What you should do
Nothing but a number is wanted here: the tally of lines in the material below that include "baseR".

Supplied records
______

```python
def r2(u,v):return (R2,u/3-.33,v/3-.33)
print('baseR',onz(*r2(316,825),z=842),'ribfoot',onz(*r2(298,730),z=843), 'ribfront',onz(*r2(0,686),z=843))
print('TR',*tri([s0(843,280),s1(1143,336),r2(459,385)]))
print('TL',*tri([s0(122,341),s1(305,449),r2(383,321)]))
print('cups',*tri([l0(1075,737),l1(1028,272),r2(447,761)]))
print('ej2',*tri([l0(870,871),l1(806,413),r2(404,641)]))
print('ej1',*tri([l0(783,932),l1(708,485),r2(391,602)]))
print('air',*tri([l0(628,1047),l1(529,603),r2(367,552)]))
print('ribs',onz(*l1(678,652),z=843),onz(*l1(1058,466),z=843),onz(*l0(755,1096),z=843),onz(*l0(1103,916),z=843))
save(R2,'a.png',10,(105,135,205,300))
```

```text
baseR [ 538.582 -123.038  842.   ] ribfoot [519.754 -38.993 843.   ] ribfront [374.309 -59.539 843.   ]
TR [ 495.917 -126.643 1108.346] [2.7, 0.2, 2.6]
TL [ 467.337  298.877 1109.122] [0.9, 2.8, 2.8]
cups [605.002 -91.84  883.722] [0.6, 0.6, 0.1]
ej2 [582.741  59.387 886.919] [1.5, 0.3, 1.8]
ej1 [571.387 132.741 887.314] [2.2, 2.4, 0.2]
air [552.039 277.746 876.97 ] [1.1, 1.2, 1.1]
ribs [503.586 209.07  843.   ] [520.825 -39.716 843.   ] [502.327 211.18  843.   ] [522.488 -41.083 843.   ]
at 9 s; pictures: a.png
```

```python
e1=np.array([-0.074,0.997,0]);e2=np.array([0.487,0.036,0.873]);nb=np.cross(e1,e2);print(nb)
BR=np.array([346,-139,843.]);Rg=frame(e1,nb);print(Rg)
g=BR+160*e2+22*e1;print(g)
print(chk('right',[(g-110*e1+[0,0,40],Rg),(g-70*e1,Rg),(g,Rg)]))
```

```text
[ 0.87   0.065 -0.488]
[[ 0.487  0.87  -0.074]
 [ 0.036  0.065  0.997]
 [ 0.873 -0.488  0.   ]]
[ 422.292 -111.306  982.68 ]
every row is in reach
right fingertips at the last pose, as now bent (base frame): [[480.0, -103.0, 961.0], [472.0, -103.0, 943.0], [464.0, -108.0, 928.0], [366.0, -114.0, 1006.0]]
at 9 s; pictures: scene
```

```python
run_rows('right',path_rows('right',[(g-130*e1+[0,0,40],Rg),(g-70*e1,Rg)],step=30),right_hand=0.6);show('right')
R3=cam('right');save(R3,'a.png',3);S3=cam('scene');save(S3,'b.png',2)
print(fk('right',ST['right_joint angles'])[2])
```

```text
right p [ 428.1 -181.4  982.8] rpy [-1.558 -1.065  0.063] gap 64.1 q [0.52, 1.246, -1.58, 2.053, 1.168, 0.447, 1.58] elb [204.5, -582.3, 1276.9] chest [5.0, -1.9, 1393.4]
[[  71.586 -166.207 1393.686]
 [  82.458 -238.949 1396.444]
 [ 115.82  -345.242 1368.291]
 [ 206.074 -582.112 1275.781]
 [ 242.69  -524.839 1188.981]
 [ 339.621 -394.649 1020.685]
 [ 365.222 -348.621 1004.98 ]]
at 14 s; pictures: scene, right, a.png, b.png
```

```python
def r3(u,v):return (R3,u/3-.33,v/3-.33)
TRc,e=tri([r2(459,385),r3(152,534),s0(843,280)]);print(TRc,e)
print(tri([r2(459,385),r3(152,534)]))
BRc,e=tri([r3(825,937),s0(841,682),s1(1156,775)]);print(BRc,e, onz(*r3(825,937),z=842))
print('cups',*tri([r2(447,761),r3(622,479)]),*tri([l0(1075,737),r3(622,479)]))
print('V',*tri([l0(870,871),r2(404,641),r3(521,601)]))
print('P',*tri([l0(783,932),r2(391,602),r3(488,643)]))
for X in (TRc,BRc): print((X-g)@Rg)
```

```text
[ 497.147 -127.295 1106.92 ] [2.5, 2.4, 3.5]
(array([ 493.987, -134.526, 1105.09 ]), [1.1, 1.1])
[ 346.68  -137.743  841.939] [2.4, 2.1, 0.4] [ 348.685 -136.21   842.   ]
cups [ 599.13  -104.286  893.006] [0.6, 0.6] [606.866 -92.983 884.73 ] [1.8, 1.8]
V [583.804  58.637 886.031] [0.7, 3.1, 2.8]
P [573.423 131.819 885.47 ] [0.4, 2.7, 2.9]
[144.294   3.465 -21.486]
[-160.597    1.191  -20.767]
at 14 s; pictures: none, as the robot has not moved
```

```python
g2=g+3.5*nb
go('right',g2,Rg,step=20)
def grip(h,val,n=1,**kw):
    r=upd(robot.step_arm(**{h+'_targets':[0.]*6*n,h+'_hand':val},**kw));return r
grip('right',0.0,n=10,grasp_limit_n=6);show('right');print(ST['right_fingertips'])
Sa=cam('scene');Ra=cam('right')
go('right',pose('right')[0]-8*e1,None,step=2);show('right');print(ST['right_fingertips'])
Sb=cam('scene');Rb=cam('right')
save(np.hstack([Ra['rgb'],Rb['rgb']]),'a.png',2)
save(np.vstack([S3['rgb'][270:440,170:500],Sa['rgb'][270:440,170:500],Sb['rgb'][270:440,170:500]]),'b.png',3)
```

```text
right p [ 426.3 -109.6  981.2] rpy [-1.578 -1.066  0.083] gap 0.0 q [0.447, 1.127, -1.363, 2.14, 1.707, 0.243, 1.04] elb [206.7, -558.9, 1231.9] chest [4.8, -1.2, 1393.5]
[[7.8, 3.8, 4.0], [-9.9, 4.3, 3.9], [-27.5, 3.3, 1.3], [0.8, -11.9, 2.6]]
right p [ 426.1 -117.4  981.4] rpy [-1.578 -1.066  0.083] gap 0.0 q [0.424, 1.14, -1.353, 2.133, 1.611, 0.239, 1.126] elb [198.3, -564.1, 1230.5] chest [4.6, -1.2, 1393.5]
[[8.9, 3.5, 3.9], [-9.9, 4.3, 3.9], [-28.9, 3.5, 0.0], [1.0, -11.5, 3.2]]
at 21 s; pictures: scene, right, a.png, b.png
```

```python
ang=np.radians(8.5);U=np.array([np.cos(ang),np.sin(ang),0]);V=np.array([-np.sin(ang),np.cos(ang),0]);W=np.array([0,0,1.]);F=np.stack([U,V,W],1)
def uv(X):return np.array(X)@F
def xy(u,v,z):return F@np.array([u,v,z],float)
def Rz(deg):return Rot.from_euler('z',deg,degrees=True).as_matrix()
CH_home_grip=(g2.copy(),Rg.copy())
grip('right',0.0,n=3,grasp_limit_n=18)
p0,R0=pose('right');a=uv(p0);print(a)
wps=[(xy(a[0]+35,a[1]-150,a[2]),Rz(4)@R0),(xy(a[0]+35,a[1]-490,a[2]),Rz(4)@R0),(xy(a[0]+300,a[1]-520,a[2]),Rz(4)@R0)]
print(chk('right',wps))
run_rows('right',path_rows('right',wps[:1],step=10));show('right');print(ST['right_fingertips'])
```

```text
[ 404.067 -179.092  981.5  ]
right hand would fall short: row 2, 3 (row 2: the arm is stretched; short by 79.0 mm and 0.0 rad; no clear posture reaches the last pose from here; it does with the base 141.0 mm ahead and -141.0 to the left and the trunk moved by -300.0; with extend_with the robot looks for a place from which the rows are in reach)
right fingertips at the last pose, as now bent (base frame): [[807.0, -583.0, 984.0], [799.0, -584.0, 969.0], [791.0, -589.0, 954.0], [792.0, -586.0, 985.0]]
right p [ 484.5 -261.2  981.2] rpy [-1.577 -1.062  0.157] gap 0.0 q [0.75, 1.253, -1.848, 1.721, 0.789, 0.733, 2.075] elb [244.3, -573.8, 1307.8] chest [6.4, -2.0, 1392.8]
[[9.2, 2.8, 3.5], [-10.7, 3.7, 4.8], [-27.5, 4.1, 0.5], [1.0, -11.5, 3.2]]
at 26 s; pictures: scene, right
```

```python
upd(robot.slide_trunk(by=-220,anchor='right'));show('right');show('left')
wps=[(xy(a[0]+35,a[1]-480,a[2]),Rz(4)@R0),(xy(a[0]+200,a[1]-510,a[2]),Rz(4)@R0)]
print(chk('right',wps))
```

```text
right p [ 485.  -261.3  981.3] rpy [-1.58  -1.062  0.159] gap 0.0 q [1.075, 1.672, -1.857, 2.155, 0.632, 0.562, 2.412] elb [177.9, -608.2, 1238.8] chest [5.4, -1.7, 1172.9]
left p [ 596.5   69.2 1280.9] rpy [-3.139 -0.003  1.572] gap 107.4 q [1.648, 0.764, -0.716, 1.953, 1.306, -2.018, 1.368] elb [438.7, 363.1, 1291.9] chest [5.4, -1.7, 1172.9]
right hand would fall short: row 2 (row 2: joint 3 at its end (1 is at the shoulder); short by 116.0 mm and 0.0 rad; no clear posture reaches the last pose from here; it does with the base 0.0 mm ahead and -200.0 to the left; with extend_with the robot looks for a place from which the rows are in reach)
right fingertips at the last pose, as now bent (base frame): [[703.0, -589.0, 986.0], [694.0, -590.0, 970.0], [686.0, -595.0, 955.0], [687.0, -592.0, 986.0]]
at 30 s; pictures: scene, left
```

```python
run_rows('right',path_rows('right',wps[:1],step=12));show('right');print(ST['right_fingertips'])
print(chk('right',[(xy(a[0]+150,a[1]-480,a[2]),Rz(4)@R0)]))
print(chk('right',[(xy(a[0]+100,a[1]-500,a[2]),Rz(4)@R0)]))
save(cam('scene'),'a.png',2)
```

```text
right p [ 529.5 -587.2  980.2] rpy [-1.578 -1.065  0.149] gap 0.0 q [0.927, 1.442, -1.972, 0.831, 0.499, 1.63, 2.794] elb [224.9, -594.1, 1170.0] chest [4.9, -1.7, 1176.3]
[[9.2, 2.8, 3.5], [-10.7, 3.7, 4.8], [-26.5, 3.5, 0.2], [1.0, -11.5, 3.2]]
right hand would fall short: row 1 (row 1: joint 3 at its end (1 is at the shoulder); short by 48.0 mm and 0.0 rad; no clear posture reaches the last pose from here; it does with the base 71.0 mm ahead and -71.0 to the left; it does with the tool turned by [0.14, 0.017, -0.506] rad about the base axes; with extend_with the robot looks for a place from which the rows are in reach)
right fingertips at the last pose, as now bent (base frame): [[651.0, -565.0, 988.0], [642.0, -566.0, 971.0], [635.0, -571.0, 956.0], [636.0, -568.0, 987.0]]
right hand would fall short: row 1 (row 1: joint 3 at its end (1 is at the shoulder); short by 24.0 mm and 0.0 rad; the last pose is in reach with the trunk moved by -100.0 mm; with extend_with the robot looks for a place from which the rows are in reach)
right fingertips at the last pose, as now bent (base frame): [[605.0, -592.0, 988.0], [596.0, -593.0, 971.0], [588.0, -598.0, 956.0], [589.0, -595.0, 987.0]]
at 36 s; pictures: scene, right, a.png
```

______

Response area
2